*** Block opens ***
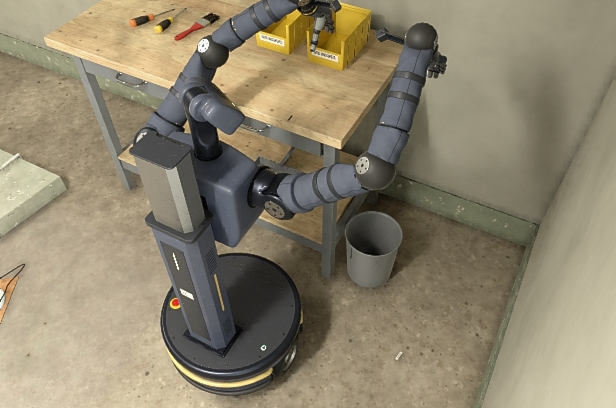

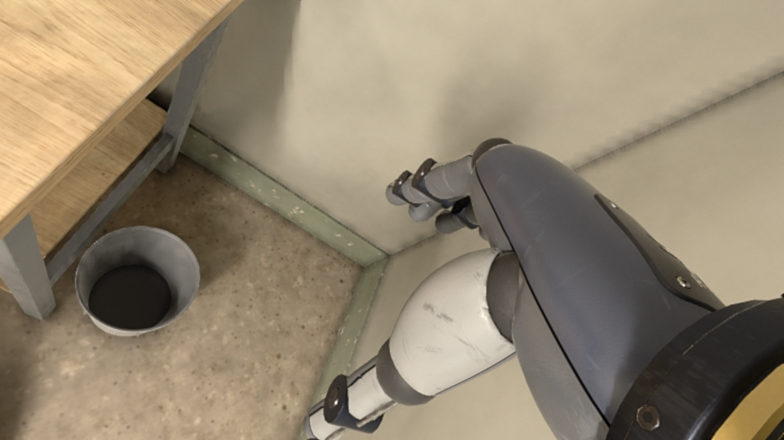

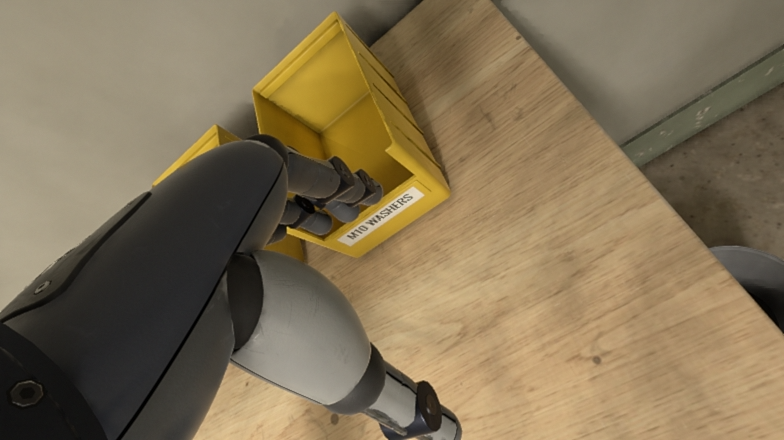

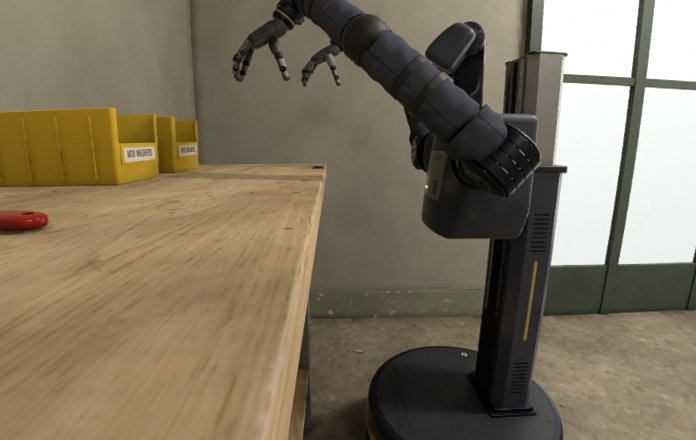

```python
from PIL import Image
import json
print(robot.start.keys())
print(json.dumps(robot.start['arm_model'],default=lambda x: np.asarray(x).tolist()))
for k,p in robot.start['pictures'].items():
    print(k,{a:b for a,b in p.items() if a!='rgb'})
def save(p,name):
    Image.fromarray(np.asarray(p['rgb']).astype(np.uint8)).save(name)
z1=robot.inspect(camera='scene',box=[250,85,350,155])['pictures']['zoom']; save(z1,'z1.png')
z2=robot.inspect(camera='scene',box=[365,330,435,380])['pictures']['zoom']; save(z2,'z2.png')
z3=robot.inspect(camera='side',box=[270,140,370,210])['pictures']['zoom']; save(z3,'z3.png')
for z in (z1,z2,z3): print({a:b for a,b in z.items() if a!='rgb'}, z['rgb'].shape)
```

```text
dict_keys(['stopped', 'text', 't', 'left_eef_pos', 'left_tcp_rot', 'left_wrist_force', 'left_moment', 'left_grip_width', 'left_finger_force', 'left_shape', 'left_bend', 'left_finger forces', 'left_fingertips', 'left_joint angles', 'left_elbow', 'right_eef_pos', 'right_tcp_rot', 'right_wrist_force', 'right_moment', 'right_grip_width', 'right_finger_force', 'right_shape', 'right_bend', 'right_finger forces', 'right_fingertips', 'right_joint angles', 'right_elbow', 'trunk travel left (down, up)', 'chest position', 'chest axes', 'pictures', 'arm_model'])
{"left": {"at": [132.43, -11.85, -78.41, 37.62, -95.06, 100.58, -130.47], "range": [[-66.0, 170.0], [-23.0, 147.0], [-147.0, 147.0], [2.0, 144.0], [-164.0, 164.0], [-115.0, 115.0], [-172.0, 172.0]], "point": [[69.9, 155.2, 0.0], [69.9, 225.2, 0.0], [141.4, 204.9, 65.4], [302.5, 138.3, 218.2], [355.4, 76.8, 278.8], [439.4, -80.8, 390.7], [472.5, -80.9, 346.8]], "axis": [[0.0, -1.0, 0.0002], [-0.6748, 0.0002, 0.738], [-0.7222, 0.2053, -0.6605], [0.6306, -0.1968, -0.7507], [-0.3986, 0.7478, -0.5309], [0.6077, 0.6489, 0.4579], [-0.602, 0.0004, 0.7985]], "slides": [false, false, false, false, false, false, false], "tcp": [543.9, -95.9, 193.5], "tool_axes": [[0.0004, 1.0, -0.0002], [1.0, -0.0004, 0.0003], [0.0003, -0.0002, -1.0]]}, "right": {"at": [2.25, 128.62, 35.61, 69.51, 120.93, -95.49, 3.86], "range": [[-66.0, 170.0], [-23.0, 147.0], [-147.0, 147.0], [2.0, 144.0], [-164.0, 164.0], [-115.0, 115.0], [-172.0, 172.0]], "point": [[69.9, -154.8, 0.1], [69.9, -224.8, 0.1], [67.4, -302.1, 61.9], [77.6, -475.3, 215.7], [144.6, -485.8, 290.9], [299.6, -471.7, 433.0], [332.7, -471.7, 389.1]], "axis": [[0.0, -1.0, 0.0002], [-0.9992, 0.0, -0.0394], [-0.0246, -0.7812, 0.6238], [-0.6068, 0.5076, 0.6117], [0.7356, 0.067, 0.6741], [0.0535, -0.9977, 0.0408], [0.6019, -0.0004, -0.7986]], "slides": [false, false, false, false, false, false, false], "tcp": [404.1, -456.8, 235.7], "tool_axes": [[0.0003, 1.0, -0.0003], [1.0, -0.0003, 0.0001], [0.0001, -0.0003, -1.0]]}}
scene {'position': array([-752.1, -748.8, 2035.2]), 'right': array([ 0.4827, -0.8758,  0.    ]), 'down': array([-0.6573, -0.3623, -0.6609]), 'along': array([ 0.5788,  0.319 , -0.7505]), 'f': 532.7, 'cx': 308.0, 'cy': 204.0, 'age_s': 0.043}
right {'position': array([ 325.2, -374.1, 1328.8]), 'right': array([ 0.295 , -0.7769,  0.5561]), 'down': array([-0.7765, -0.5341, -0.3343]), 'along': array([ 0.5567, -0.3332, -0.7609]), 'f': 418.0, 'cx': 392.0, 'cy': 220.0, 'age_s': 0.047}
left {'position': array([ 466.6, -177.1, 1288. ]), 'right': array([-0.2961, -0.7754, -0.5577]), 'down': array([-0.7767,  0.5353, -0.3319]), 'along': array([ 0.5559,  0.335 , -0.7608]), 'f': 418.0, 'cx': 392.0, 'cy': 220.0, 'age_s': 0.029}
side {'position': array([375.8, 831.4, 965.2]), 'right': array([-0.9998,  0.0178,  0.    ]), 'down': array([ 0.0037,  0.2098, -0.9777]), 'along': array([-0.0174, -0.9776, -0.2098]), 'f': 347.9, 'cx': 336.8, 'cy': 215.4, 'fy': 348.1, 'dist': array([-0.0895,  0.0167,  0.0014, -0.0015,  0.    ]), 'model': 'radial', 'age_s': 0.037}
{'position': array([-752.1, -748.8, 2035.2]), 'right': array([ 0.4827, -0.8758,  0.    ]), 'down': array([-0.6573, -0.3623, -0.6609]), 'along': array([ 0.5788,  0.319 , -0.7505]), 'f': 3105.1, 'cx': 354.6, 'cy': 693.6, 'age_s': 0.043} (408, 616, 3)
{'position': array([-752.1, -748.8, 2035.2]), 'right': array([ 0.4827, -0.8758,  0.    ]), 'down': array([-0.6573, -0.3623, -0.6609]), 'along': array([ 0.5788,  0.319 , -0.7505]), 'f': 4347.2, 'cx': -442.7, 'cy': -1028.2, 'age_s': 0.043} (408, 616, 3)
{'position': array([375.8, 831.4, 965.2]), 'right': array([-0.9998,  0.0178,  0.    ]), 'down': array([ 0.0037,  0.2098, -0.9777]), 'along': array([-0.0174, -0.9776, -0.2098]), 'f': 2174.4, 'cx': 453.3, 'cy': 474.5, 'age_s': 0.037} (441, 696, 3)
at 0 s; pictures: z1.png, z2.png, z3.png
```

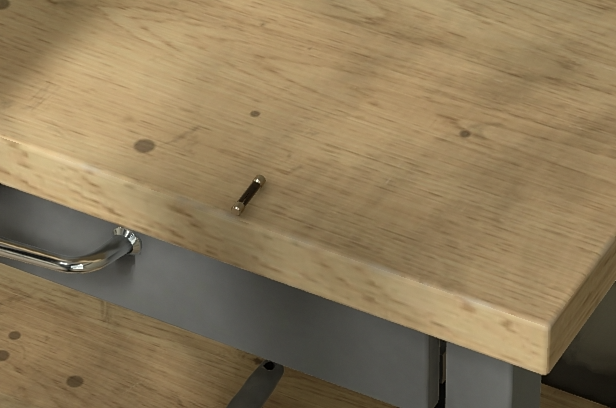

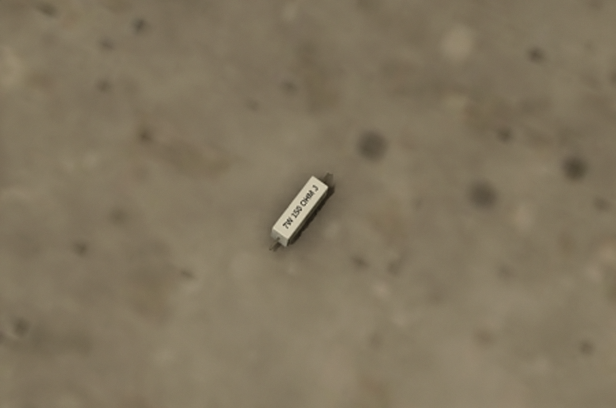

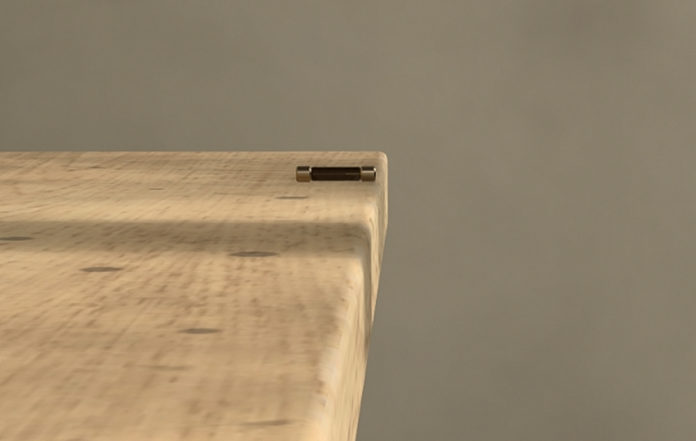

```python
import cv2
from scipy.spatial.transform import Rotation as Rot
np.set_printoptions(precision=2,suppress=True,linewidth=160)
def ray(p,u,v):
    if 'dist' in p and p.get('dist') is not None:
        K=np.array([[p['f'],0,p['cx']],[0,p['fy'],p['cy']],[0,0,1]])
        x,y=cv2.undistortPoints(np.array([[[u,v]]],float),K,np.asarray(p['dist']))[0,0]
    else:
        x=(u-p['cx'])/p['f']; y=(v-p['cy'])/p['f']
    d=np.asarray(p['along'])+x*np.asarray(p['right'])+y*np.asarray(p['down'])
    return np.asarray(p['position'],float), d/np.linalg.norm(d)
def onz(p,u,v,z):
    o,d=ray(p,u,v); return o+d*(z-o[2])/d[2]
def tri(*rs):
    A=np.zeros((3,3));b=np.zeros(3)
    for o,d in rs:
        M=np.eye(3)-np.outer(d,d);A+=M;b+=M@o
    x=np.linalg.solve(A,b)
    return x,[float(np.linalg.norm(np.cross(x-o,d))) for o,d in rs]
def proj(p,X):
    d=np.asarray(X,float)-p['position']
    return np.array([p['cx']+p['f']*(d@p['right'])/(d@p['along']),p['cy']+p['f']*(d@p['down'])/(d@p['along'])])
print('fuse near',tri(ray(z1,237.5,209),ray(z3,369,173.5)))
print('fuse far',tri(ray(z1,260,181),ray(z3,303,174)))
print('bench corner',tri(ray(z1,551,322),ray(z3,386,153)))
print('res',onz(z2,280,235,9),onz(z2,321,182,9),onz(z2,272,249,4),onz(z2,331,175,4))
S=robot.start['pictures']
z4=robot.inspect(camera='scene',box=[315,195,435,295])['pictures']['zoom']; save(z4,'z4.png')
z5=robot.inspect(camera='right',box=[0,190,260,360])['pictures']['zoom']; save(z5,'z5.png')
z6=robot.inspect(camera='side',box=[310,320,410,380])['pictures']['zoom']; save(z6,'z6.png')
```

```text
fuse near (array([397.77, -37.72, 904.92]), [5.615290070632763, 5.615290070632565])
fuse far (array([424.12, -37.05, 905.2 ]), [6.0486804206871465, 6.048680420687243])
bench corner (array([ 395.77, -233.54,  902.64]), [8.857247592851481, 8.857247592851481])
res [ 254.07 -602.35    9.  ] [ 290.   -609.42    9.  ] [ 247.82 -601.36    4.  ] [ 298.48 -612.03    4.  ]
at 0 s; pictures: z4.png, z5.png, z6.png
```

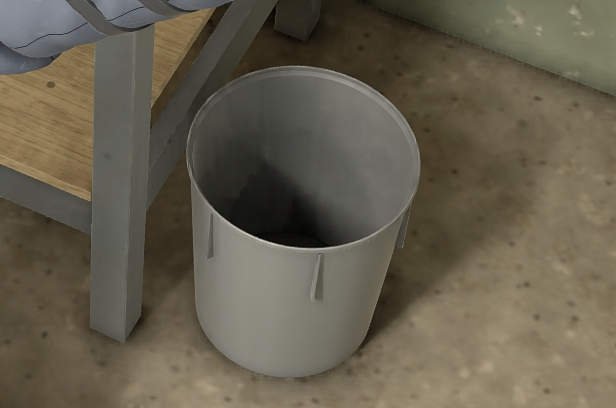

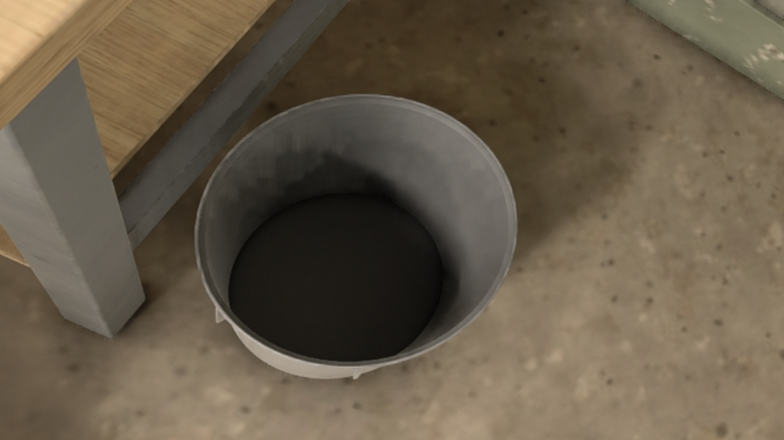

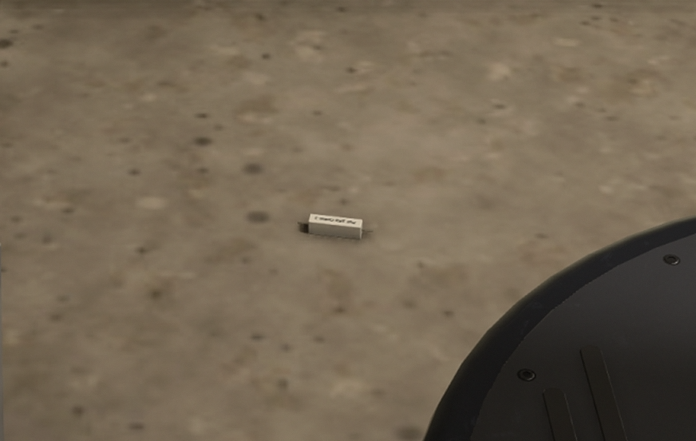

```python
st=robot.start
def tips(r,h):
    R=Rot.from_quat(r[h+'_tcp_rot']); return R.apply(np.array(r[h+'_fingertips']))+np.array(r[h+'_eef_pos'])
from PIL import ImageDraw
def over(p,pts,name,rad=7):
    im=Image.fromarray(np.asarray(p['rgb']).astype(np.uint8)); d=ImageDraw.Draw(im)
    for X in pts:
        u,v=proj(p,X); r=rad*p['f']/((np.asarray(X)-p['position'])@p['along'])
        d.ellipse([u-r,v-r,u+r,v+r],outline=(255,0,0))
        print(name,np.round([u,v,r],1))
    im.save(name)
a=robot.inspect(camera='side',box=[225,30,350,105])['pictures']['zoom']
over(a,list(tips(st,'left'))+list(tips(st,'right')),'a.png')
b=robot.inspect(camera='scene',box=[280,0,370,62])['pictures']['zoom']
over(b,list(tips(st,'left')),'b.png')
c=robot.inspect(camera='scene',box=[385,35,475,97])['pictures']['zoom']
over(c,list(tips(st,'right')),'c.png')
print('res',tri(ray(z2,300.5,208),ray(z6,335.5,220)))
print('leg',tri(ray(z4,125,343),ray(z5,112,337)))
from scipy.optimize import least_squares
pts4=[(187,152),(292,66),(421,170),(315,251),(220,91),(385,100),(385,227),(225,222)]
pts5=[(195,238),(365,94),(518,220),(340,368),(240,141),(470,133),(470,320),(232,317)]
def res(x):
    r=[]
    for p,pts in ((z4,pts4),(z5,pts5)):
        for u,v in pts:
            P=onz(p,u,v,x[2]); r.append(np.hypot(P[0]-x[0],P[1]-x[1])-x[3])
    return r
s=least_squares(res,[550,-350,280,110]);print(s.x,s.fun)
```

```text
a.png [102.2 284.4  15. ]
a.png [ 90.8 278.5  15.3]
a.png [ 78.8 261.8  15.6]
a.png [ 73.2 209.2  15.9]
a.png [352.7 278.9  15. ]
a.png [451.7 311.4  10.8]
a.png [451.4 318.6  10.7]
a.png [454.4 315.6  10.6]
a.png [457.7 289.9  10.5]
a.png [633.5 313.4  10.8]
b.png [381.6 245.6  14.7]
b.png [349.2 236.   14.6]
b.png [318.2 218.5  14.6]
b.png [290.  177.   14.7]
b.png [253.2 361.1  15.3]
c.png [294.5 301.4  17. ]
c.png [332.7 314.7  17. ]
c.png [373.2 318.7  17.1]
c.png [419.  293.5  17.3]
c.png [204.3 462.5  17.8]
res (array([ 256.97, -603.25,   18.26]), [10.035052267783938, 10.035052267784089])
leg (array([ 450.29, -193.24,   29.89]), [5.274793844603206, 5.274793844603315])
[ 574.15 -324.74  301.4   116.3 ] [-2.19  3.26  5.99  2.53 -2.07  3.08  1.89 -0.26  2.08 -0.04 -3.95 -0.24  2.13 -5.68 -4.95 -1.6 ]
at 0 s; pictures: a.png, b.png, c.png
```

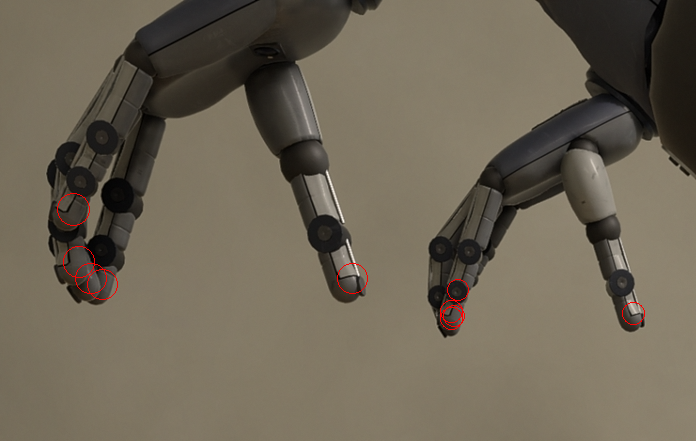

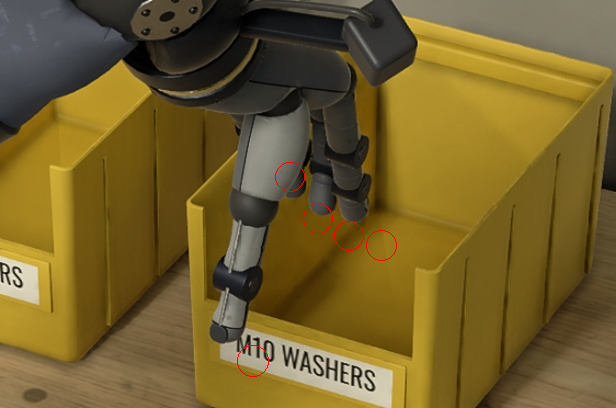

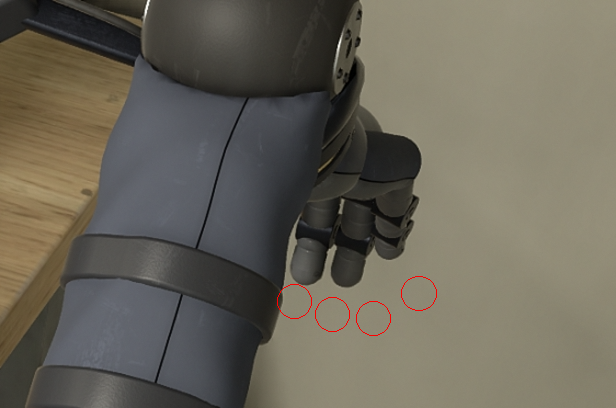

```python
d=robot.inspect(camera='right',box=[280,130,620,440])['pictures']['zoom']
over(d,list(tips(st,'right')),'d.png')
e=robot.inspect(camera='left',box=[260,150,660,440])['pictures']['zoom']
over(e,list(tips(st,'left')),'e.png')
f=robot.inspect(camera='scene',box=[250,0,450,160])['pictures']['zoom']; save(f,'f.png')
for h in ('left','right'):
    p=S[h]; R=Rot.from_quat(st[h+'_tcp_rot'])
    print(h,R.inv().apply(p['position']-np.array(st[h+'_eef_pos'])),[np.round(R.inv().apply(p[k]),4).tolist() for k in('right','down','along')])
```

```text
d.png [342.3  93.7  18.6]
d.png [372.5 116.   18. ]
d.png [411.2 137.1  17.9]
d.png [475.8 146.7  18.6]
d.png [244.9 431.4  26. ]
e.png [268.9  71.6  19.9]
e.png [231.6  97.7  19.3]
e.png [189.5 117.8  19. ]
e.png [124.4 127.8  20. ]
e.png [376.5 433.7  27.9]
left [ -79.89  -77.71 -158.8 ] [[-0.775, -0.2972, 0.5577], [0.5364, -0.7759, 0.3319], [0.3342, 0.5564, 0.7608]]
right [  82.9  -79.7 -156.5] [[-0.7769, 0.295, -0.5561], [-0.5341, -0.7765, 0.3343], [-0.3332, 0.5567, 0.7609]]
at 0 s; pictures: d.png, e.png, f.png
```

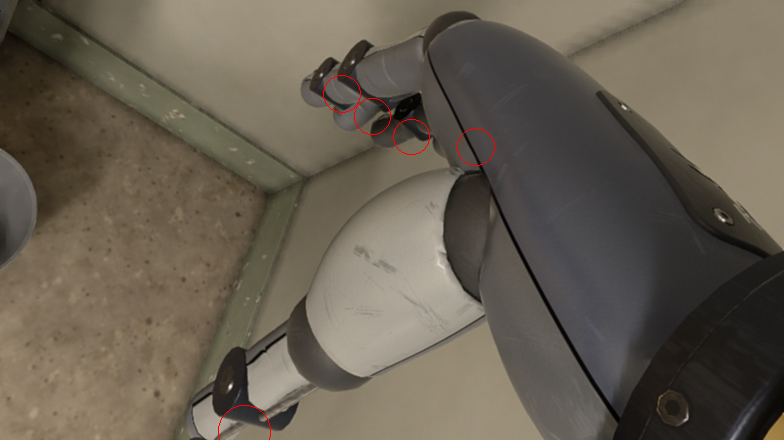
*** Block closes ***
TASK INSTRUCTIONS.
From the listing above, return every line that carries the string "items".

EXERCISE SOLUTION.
for k,p in robot.start['pictures'].items():
    print(k,{a:b for a,b in p.items() if a!='rgb'})
for z in (z1,z2,z3): print({a:b for a,b in z.items() if a!='rgb'}, z['rgb'].shape)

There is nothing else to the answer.